2. O museu organiza diversos tipos de visitas e atividades pedagógicas, de acordo com os respetivos públicos destinatários.
3. O Museu de Alberto Sampaio dispõe de um cardápio com os diferentes tipos de visitas que organiza e com a indicação do respetivo público-alvo. No cardápio do museu encontram-se visitas à medida de cada um: desde visitas preparadas para os pequeninos da pré-primária até ao público adulto, desde visita geral ao museu até visitas temáticas.
4. O Museu de Alberto Sampaio também organiza, especialmente dedicadas às escolas, visitas guiadas que incluem a visita ao museu e ao centro histórico de Guimarães, Património Cultural da Humanidade.
5. As visitas guiadas têm de ser acompanhadas por um responsável do grupo que solicita a visita, não devem exceder as vinte e cinco pessoas e devem ser pedidas por escrito (por carta, fax ou e-mail) ao Museu de Alberto Sampaio.
6. Para além das visitas acima referidas e dedicadas a diversos tipos de público, o Museu organiza também
a) os cursinhos do Museu, em todas as pausas letivas escolares: cursos para adultos;
b) Encontros de História Local;
7. Horário para marcação de visitas: Serviço Educativo do Museu.
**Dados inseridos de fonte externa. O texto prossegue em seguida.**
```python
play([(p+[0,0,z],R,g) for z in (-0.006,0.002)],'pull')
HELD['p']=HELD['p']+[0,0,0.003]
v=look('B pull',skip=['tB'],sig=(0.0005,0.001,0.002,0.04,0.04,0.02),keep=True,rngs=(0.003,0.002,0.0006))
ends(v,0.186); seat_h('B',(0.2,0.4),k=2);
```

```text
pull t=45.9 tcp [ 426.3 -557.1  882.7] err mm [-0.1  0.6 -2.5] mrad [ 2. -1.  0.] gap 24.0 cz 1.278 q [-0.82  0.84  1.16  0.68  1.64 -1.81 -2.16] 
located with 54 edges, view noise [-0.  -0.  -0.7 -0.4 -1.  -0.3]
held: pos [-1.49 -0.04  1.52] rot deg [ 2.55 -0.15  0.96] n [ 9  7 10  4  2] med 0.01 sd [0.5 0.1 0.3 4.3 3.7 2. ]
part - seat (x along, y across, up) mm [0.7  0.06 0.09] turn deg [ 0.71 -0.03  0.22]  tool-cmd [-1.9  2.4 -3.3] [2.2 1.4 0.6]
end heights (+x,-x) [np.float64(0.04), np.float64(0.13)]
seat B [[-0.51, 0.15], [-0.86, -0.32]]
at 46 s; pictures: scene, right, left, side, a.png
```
De segunda-feira a sexta-feira, das 9h às 12h30 e das 14h às 17h30.
8. As visitas realizam-se durante todo o ano, exceto no mês de agosto, de terça a sexta-feira, em horário a combinar.
9. Em situações pontuais, também podem ser efetuadas visitas guiadas em agosto, à noite e durante o fim de semana.

Artigo 27.º
Atividades comerciais
1. A loja está aberta ao público dentro do horário de abertura do Museu.
2. As atividades comerciais de bilheteira e loja regem-se pelo disposto no «Manual de normas e procedimentos de Controlo das Receitas próprias», emanado pelo IPM através do ofício circular nº1005/DSA/2006.
3. Os produtos comerciais expostos são da responsabilidade da Divisão de Lojas de Museus do Instituto dos Museus e da Conservação.

CAPÍTULO VI
Colaborações

Artigo 28.º
Grupos de Amigos
1. Existe uma Associação de Amigos do Museu, designada «Amiguinhos do Museu de Alberto Sampaio».
2. Trata-se de uma associação de cariz juvenil que colabora com o museu, entre outras atividades e projetos, na organização dos «cursinhos do Museu», que se realizam todos os anos durante as diferentes pausas escolares, e na organização e implementação da prática do xadrez no museu.
3. Na medida das suas possibilidades, o MAS continuará a facultar espaços para a permanência no seu edifício da Associação Amiguinhos do Museu de Alberto Sampaio.

Artigo 29.º
Voluntariado
1. O Museu de Alberto Sampaio aceita voluntários maiores de idade, que aceitem participar, de forma desinteressada e não remunerada, em atividades superiormente definidas pela direção do Museu, em horário a combinar, e integradas no âmbito de projetos, programas e outras formas de intervenção, sempre desenvolvidas sem fins lucrativos, de acordo com o estipulado nos Decretos-Lei N.º 71/98 de 3 de novembro e o N.º 389/99 de 30 de setembro.

CAPÍTULO VII
Disposições finais

Artigo 30.º
Aprovação
O presente Regulamento Interno será aprovado pela entidade competente para o efeito.

Artigo 31.º
Revisão
1. Este regulamento é revisto e atualizado sempre que exista matéria que justifique essa revisão.
2. A responsabilidade da revisão é da direção do Museu e encontra-se sujeita a aprovação do IMC.

Artigo 32.º
Entrada em vigor
O presente regulamento entra em vigor no dia seguinte à sua publicação/aprovação.

Artigo 33.º
Leis Habilitantes
Lei-Quadro dos Museus Portugueses, aprovada pela Lei nº47/2004, de 19 de agosto, e Lei nº107/2001, de 8 de setembro, que estabelece as bases da política e do regime de proteção e valorização do património cultural.